The book’s discussion of native nations and their political, cultural, and military developments–both before and after European contact–is a real strength here, at least compared to most US history textbooks, and really makes me want to read more Native American history. Among non-native Americans, even among ones who intend to be pro-native rights and stuff, there is a tendency to see “Native Americans” as one group, which was uniformly one way from time immemorial until 1492 and then a second way (sad and poor) from 1492 onward. The main contribution towards Awareness that not all native nations are the same in even minimally mainstream discourse in the past 15 years or so has been telling people not to use the term “spirit animal,” partly due to concerns about cultural appropriation but also partly because Twitter discourse warriors are apparently unfamiliar with the concept of an umbrella term. American Colonies instead talks a lot about the various political maneuverings of different native nations and the alliances and enmities thereof, the differences in the ways they resisted, traded with, and sometimes allied with the Spanish, French, and British empires, and the ways they exploited intra-European enmities just as the European empires exploited various intra-Native American tensions. I’m not saying this book is predominantly or even largely about Native American history or viewpoints, but it makes an effort to not reduce them to picturesque little backdrops to the drama of grand European conquest, and as such it made me think about how little I really know about Native American civilizations and how unconscionable that is given that I have lived here my entire life.

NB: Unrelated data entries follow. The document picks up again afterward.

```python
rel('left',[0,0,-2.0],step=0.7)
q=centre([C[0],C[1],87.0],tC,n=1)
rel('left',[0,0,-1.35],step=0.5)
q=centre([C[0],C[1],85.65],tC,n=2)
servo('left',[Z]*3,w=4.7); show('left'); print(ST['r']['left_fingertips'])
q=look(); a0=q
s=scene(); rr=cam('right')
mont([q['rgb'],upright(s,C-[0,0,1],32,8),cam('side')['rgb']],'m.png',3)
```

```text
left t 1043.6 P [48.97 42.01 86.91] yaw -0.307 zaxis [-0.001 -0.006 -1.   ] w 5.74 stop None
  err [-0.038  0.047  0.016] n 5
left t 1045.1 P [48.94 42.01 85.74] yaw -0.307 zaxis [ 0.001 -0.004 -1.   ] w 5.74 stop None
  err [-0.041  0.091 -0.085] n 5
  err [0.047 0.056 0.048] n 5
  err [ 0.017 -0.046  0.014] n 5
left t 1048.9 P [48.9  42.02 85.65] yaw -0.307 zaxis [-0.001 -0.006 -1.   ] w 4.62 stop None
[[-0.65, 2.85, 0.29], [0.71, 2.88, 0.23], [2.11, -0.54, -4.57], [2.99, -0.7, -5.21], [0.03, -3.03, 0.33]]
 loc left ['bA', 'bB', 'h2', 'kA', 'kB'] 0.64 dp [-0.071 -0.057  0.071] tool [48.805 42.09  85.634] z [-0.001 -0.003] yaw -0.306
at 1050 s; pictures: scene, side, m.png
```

This book also doesn’t pussyfoot around the almost total centrality of profit to the European colonial projects. While many of the people involved in these projects were motivated, in whole or in part, by genuine beliefs in other things–mainly religion, science, and nationalism–these colonies were often largely and sometimes wholly commercial projects. Many of the initial colonies were settled by corporations before coming under control of the associated European crown, and the most common motivation for settlers to rebel against the orders of their home countries was when the governments back in Europe tried to mess with their ability to make money. Murder, theft, enslavement, abduction, lying, cheating, smuggling, and every vice or crime you could possibly think of was transformed into an inalienable right on the part of colonizers to set themselves up with land and money. Despite a lot of high-minded rhetoric otherwise (which was also there from the beginning), we are all living with this legacy of hypercommercial violence to this day, as anyone who’s looked at the news lately can see.